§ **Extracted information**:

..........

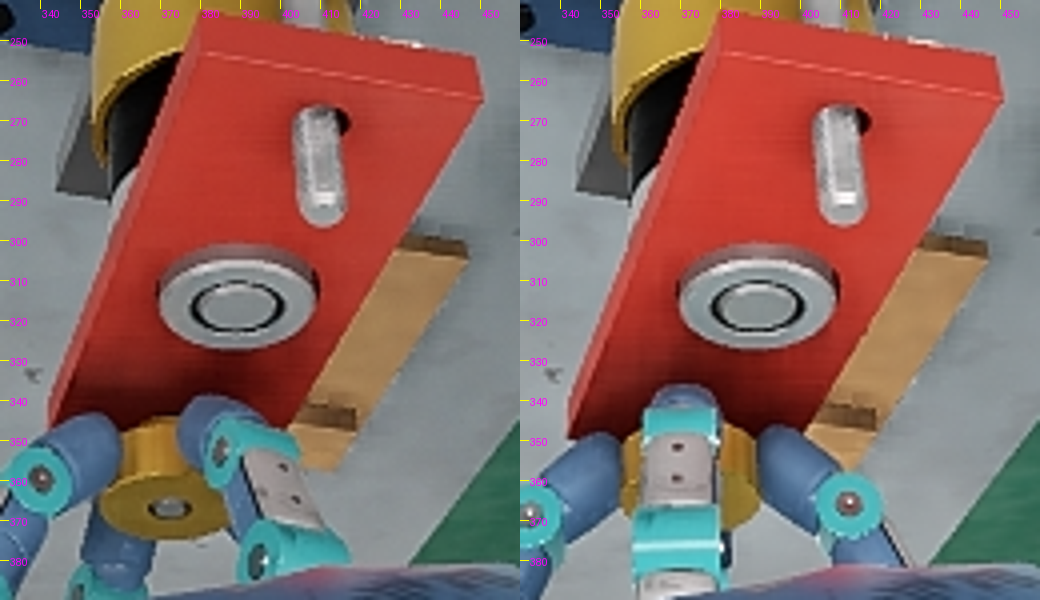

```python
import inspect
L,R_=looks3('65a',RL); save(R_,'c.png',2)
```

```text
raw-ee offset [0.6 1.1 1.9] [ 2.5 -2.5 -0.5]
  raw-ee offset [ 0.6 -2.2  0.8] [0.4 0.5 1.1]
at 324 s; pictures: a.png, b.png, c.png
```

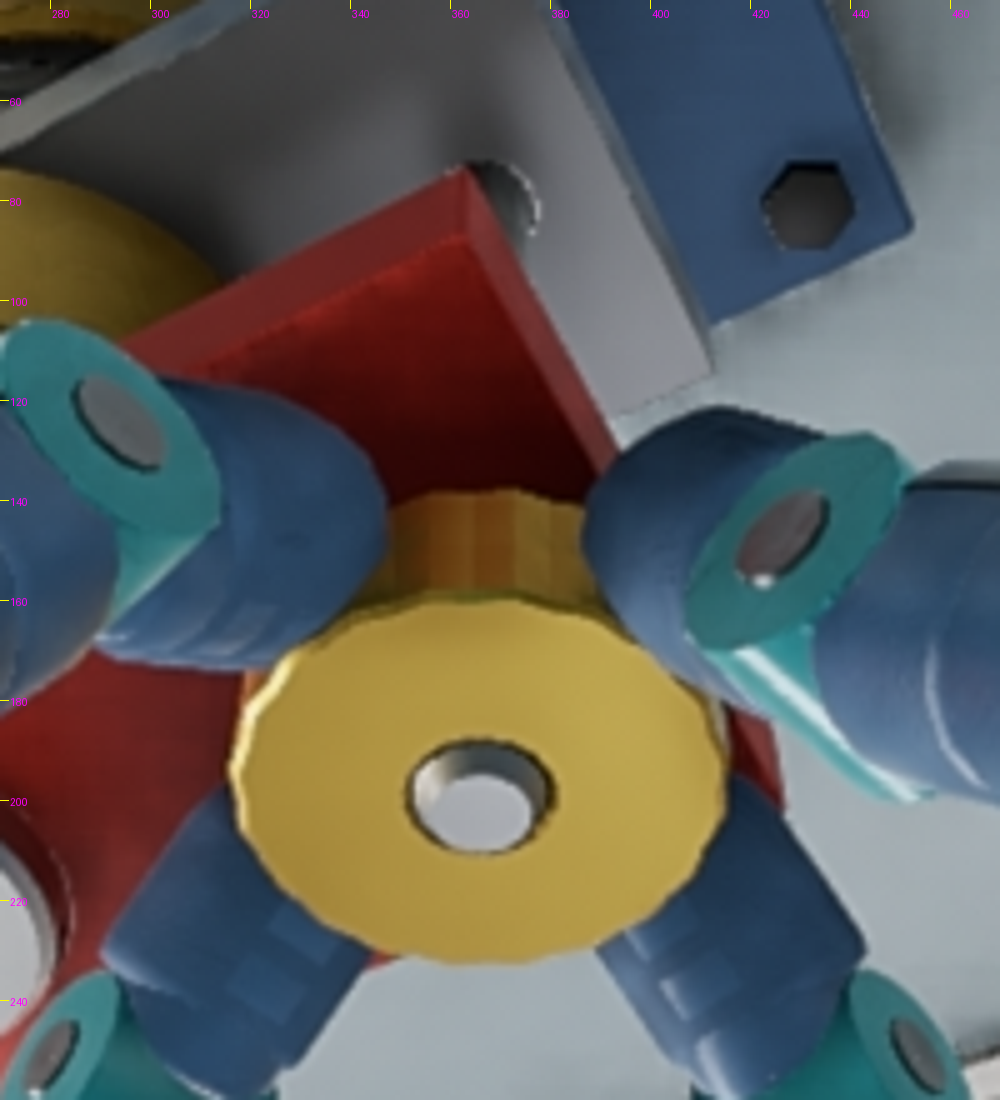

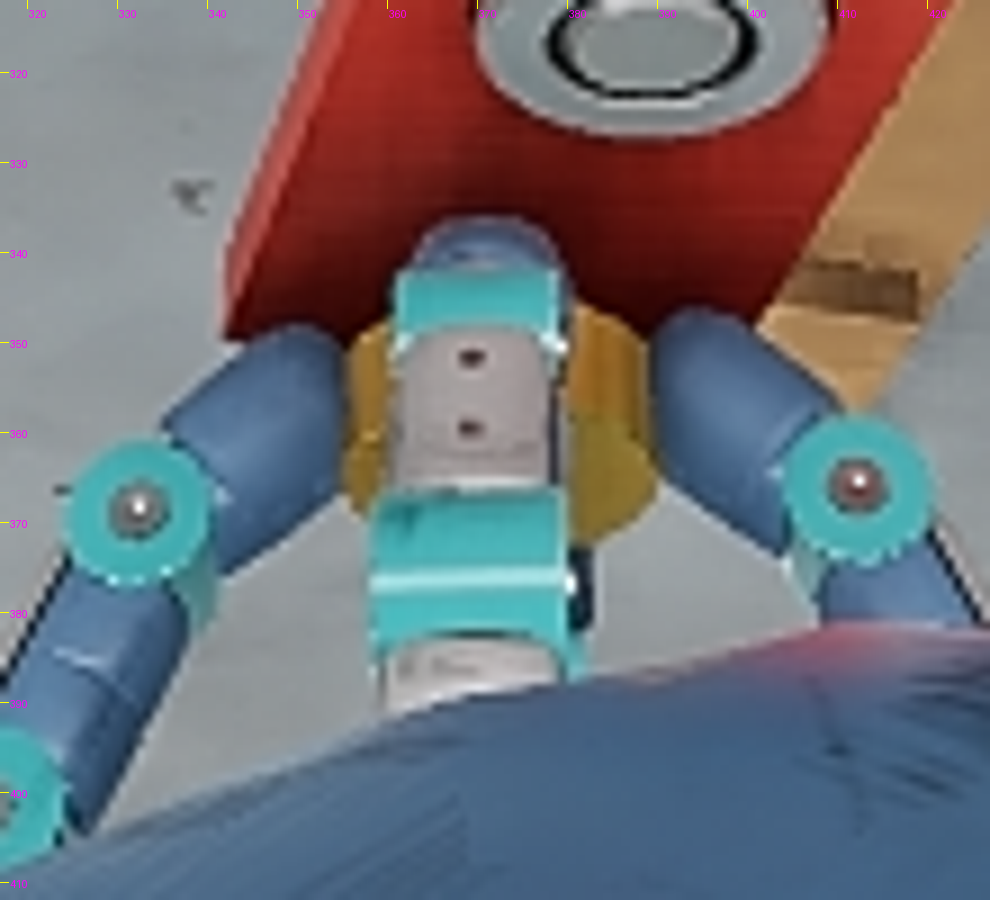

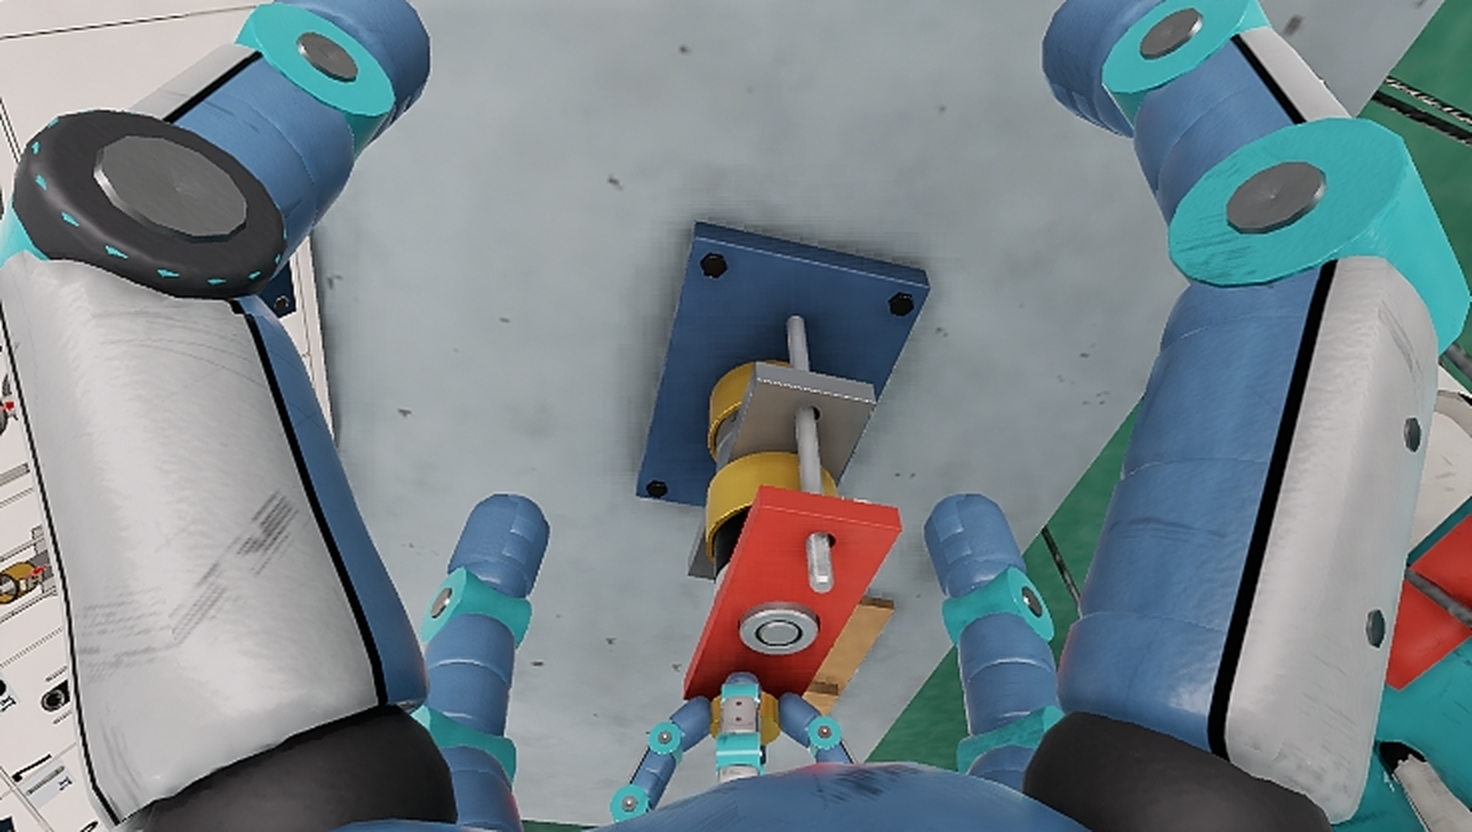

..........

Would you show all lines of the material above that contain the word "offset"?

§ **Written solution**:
raw-ee offset [0.6 1.1 1.9] [ 2.5 -2.5 -0.5]
  raw-ee offset [ 0.6 -2.2  0.8] [0.4 0.5 1.1]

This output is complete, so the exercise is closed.